2015 bereits hatte «Nature» gemeldet, dass die Fortschritte in den bisher beobachteten Krankenhäusern «gemischt» seien. Sowohl in Kanada wie in den USA zeigten Analysen, dass die OP-Checklisten Komplikationen oder Todesfälle keineswegs signifikant senken.
- Die Hälfte der über 100 Befragten gaben an, dass leitende Chirurgen und Anästhesisten sich aktiv den Checklisten widersetzten. Dann wird es für den Rest des Teams schwierig, die Aufgaben konsequent zu erledigen.
- Kritik gab es auch an der Checkliste selbst: schlechte Formulierungen, zeitaufwändig, ungeeignet für bestimmte Verfahren.
- Ein Viertel der Befragten bemängelte, wie die Checkliste administrativ eingeführt worden war: zu wenig Ausbildung und Feedback, mangelhafter Einbezug der betroffenen Akteure.

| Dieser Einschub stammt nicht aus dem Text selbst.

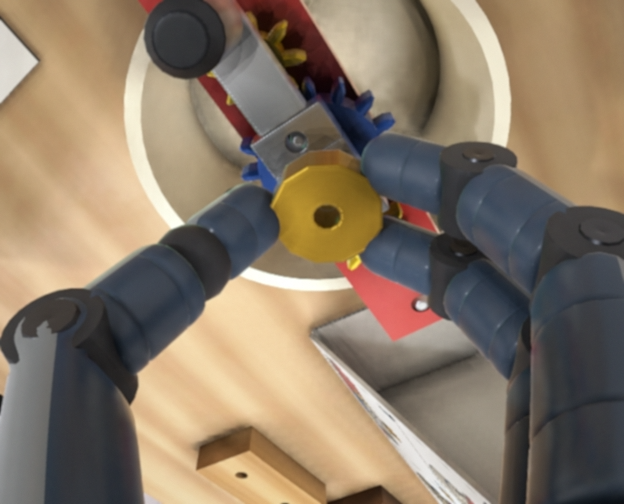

- Checklisten wurden in einer Studie zwar in 97 Prozent verwendet, aber nur zu 62 Prozent vollständig abgeschlossen.
Wer ist schludrig? Wir etwa?
Kurz: Es kommt wieder mal auf den richtigen Gebrauch an. In der erwähnten Studie aus Vermont wurden die Chirurgen, Anästhesisten und Pflege-Profis auch gefragt, wie sie mit ihrer Checkliste umgehen. Und siehe da: 70 Prozent der OP-Pfleger und Anästhesisten sagten, die Liste werde sehr rasch durchgehakt. Aber: Nur 42 Prozent der Chirurgen empfanden dies so.
Am Ende aber kam es doch zu einem Vertrauensbeweis: 80 Prozent der Befragten in den OP-Teams wünschten, dass solch eine Checkliste eingesetzt werde, wenn sie selber einmal operiert werden müssen.
Klarere Rollenzuteilung
Eine Zwischenbilanz wurde übrigens unlängst ja auch in der Schweiz gezogen. Im Rahmen eines
Pilot-Programms wurde der Einsatz der OP-Checkliste an diversen Standorten geübt, so am USB, am CHUV, am Spitalzentrum Biel oder in den Kantonsspitälern Baden und Uri.
Wie Patientensicherheit Schweiz, die Mentorin des Programms,
im Sommer 2015 meldete, bewirkte die Checkliste markante Verbesserungen: So verhalf das Hilfsmittel zu klaren Rollenzuteilungen in den Operationssälen oder zu besserer Teamkommunikation – und überhaupt lasse sich ein Kulturwandel feststellen.
Liste als Teamaktivität
Die Anwendung der Checkliste sei in allen Spitälern vermehrt zu einer Teamaktivität geworden. Die Erkenntnisse dahinter halfen zudem, Hierarchie-Gefälle zu überwinden.
«Wir kommunizieren eindeutig klarer, beim Team-Time Out herrscht Ruhe, und wenn ich dem Chirurg etwas sage, schauen wir uns an», sagte Michael Petraschka, Anästhesist am Kantonsspital Uri.